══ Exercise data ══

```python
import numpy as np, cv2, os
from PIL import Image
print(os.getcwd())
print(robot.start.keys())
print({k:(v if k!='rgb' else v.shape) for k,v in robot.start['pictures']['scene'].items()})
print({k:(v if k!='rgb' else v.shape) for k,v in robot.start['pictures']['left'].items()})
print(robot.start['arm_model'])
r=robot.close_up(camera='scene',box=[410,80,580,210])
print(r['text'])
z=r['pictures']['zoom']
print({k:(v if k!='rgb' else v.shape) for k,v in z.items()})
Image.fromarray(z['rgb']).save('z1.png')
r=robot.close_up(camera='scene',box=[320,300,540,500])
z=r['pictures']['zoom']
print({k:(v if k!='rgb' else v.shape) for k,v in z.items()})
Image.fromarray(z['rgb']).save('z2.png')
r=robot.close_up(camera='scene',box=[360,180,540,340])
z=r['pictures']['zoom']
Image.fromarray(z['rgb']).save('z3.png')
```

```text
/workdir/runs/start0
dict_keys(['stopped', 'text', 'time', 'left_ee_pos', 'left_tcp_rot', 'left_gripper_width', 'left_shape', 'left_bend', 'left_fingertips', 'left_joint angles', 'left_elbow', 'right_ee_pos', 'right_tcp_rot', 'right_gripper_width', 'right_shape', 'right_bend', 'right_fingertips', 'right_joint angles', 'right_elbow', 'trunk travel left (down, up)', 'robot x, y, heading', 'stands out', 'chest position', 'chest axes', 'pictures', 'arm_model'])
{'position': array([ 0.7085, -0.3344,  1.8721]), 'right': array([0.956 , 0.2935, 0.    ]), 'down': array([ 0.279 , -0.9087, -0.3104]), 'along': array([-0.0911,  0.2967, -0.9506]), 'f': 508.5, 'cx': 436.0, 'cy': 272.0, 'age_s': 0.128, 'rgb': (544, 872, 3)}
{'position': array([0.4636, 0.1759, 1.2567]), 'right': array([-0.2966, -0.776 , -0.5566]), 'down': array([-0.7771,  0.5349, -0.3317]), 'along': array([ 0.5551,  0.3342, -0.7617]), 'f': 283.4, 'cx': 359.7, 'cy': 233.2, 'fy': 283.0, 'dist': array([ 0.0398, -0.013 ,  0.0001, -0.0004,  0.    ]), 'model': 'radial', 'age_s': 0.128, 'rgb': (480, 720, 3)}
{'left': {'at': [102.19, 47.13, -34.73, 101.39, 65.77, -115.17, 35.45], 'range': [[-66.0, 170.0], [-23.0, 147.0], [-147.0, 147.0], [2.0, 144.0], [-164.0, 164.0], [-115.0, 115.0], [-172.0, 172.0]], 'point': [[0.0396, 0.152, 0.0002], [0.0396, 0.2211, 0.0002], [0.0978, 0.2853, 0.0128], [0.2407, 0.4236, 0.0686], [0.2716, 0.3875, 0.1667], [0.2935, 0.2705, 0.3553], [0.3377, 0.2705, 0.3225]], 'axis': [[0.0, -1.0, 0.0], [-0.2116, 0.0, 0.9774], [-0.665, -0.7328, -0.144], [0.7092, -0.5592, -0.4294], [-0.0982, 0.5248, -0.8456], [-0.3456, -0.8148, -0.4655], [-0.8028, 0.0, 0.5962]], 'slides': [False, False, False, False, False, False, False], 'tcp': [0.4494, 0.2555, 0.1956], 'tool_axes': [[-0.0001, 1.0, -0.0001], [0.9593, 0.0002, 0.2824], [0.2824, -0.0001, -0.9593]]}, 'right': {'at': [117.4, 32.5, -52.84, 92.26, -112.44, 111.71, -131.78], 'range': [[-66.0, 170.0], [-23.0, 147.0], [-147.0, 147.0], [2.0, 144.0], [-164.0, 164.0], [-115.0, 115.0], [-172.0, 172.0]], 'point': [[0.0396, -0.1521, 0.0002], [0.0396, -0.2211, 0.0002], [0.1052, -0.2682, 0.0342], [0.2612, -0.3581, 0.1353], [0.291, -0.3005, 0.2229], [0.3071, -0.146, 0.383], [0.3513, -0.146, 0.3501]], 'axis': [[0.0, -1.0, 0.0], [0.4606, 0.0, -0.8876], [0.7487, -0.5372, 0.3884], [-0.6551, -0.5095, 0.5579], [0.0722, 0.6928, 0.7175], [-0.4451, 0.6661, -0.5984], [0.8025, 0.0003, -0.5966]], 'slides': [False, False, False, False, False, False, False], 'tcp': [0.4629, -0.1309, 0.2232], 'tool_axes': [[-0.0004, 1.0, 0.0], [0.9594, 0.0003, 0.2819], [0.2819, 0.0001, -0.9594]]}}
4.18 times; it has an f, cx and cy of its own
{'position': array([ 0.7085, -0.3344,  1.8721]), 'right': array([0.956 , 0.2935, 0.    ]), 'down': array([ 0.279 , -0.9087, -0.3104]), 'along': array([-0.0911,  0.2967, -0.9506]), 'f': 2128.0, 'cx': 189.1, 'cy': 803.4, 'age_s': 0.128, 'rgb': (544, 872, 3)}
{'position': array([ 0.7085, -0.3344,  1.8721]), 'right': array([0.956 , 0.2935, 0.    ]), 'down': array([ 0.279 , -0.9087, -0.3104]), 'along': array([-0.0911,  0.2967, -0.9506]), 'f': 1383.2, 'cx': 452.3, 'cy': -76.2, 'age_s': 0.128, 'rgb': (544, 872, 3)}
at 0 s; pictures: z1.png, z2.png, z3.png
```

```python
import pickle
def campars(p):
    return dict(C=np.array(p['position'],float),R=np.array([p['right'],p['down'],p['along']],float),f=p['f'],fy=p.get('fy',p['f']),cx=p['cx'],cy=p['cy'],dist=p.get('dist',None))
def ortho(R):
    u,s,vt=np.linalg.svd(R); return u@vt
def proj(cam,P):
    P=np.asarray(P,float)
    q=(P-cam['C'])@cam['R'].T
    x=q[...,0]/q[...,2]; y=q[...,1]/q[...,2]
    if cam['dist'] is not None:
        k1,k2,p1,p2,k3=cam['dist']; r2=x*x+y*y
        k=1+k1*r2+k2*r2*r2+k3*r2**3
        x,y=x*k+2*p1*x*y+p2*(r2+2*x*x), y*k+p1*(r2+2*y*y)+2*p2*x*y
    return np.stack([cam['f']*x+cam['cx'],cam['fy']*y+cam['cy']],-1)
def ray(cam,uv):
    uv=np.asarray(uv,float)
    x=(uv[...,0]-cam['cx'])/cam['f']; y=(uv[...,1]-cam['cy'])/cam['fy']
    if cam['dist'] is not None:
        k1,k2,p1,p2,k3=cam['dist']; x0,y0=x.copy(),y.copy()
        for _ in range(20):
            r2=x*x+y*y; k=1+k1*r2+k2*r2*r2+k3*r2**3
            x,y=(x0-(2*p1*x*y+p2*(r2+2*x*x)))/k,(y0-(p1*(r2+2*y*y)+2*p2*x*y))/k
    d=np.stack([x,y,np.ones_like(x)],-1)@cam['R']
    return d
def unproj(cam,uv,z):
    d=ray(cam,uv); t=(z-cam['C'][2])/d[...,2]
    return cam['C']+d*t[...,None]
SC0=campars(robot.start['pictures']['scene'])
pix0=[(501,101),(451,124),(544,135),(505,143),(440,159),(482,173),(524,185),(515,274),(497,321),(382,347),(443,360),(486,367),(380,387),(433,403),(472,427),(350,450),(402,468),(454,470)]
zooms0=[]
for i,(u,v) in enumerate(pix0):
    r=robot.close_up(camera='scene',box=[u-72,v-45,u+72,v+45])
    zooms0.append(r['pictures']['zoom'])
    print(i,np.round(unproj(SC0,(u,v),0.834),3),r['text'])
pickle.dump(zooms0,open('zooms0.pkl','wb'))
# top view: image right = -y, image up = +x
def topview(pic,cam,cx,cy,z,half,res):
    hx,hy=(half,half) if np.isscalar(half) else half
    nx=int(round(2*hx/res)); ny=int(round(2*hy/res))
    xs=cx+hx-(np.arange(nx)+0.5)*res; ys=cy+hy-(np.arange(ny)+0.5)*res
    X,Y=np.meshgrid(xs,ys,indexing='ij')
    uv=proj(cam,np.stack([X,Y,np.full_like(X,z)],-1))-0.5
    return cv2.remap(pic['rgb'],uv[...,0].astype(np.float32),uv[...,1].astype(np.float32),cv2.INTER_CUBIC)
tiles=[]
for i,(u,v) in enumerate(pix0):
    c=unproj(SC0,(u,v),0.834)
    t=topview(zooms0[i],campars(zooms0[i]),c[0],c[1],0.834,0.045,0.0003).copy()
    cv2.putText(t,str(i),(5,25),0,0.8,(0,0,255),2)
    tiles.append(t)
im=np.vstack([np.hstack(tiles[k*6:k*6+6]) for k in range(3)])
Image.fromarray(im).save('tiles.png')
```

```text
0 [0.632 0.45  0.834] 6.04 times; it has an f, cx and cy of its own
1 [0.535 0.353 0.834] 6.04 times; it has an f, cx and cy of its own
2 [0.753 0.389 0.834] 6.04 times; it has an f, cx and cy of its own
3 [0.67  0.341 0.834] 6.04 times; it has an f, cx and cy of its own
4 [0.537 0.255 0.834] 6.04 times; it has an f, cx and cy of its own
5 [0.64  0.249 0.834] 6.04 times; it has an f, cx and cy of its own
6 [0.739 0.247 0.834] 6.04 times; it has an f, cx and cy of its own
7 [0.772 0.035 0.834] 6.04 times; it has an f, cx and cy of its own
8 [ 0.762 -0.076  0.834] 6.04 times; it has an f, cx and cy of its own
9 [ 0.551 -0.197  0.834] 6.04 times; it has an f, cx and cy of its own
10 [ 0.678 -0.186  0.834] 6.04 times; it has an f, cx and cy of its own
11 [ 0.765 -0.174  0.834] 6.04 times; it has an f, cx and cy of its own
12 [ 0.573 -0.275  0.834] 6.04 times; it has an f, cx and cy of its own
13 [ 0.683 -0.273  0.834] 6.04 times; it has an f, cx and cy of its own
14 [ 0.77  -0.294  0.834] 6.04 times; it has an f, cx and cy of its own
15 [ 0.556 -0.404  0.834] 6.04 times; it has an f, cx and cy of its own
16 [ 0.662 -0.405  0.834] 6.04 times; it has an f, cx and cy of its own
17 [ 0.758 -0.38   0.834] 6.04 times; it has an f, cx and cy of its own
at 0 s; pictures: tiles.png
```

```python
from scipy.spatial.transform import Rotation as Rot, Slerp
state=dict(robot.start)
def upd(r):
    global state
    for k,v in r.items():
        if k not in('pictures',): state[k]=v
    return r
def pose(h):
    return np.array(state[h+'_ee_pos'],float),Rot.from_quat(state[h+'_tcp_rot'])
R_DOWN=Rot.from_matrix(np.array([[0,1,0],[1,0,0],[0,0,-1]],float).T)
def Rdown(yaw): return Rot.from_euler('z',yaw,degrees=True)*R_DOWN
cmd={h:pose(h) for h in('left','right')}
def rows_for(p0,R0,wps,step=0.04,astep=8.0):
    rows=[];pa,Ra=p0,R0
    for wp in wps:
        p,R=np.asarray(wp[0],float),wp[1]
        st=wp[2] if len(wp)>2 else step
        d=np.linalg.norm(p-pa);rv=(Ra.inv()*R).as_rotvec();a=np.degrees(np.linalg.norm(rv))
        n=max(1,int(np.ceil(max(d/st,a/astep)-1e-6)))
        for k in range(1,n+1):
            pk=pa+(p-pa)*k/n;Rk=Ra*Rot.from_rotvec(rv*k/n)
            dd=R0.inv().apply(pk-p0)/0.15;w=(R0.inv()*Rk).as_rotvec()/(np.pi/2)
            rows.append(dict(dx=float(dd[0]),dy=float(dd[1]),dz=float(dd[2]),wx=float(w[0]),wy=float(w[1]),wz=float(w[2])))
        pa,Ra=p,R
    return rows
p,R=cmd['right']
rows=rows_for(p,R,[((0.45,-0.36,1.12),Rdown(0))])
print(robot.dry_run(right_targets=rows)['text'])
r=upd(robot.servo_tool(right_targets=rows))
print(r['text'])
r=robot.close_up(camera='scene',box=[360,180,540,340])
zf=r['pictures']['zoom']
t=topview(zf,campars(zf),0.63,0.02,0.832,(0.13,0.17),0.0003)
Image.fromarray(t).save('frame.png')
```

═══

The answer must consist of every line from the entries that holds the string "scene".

print({k:(v if k!='rgb' else v.shape) for k,v in robot.start['pictures']['scene'].items()})
r=robot.close_up(camera='scene',box=[410,80,580,210])
r=robot.close_up(camera='scene',box=[320,300,540,500])
r=robot.close_up(camera='scene',box=[360,180,540,340])
SC0=campars(robot.start['pictures']['scene'])
    r=robot.close_up(camera='scene',box=[u-72,v-45,u+72,v+45])
r=robot.close_up(camera='scene',box=[360,180,540,340])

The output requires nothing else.